Carla Zannini, presidente da Comissão Especial de Direito Empresarial do Trabalho (CEDET), enfatizou que a medida tem um impacto direto na qualidade do serviço prestado à população. “A valorização da advocacia goiana também é uma forma de proteger o jurisdicionado e fortalecer a própria Justiça do Trabalho. Temos acompanhado, com preocupação, o crescimento de ações trabalhistas patrocinadas por advogados de outros estados, muitas vezes marcadas por lides temerárias e pela completa ausência de proximidade entre cliente e patrono”, pontuou Zannini.

A presidente da Comissão de Direito Sindical (CDSind), Maria Eugênia Neves, reforçou que o avanço é resultado de um diálogo institucional construtivo, que não restringe o livre exercício da profissão, mas solidifica a isonomia no mercado. “Essa medida não representa qualquer limitação ao livre exercício da advocacia, mas sim o fortalecimento da legalidade, da igualdade profissional e do respeito às regras que organizam a atuação advocatícia em todo o país. A advocacia forte se constrói com união institucional, respeito às prerrogativas e valorização de quem atua diariamente na defesa da Justiça”, afirmou.

Por fim, a presidente da Agatra, Cristiane Fragoso Pavan, salientou que a decisão promove um equilíbrio essencial no exercício profissional da advocacia em Goiás. “O cumprimento das regras previstas no Estatuto da Advocacia é indispensável para a preservação da ética, da lealdade processual e da própria confiança da sociedade na atuação advocatícia. A decisão da Corregedoria reafirma que a advocacia deve ser exercida com responsabilidade, observância às normas profissionais e respeito à regularidade da atuação jurisdicional”, afirmou.

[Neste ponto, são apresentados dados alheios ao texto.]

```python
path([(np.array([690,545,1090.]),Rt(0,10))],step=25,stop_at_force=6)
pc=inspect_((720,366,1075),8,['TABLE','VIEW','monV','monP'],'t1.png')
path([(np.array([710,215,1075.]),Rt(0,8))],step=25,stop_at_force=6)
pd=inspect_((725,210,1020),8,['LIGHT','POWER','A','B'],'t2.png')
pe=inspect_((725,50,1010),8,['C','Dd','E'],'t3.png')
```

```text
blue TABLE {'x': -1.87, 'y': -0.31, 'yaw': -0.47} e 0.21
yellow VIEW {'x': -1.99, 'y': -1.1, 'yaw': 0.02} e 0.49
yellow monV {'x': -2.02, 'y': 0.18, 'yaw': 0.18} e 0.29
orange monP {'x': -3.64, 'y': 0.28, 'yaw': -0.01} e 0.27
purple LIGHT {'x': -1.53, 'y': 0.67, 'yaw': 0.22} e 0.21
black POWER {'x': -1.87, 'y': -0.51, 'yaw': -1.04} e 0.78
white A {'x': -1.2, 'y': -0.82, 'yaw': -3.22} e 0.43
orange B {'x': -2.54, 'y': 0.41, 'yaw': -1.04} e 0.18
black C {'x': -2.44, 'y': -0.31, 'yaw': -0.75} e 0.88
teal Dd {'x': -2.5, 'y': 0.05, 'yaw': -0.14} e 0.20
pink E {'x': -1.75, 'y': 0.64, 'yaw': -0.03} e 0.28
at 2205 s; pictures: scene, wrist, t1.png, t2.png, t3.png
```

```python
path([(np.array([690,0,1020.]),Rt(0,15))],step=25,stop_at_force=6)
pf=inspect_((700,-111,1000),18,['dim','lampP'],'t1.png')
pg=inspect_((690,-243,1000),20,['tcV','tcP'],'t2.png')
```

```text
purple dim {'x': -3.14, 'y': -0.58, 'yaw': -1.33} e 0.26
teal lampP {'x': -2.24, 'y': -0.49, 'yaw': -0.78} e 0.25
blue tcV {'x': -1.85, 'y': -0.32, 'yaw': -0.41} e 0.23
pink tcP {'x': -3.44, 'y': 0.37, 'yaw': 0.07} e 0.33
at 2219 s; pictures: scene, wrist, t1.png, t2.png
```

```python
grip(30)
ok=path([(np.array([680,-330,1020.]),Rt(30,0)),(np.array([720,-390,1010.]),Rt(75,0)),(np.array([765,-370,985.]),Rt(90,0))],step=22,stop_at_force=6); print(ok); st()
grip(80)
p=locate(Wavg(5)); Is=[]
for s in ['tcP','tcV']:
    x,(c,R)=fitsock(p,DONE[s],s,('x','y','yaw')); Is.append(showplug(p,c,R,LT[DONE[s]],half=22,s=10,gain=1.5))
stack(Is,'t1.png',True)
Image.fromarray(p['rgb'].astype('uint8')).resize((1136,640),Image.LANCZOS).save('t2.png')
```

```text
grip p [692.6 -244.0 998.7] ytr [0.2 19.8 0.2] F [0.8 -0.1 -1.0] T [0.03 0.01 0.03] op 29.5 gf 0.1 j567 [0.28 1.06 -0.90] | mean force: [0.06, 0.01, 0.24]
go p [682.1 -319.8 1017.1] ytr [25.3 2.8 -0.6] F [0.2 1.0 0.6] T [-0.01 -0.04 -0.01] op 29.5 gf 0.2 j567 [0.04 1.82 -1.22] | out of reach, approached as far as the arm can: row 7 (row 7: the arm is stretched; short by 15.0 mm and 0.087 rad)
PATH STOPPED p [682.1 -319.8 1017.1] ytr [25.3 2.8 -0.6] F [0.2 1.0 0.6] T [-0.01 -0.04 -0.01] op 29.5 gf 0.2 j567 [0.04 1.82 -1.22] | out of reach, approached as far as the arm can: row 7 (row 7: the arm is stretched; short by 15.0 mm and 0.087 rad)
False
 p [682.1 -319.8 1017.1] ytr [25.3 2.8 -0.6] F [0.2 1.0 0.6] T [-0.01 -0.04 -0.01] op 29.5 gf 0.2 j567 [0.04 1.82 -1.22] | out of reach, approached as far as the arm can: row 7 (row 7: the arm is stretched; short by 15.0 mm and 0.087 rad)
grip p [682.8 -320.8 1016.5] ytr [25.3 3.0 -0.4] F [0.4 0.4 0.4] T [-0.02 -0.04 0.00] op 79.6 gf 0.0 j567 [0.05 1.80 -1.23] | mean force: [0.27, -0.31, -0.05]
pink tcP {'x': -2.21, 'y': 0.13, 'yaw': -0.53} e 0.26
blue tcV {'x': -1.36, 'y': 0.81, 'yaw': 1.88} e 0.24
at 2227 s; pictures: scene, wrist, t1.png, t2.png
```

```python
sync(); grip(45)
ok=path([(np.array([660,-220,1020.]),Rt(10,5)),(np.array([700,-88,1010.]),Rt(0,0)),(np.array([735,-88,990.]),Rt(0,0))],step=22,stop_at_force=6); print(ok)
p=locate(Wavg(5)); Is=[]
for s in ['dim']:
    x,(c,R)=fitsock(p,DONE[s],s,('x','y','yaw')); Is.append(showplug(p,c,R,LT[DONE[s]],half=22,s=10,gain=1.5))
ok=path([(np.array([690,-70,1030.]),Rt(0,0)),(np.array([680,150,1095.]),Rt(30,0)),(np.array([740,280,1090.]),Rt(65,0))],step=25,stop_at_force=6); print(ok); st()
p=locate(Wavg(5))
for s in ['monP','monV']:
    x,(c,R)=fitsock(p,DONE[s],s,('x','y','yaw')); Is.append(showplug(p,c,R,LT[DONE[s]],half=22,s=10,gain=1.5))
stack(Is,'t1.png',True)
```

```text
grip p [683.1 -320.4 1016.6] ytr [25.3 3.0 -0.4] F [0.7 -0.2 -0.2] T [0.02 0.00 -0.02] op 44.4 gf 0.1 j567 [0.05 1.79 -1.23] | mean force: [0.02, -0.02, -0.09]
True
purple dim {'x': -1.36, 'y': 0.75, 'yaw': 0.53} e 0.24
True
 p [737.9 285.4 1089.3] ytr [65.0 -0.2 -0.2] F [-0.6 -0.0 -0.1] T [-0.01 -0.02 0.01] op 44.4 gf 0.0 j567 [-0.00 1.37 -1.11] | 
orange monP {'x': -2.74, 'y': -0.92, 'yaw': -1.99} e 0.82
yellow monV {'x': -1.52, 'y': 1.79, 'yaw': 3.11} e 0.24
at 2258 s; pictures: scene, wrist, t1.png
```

Implementação na Prática Forense

As diretrizes do provimento da Corregedoria detalham como as novas regras serão aplicadas nas varas trabalhistas. A partir de agora, as atas de audiências trabalhistas em Goiás incluirão uma recomendação específica para advogados de fora do estado.

Os profissionais identificados terão um prazo de 10 dias para apresentar a comprovação da inscrição suplementar junto à OAB-GO ou uma declaração de atuação limitada. Em caso de descumprimento, o Juízo do Trabalho notificará a Seccional de origem do advogado para a devida apuração de infração disciplinar, conforme previsto no art. 34, I do Estatuto da Advocacia. Adicionalmente, o magistrado poderá registrar o descumprimento no processo como indício de litigância abusiva, alinhado às orientações da Recomendação nº 159/2024 do Conselho Nacional de Justiça (CNJ).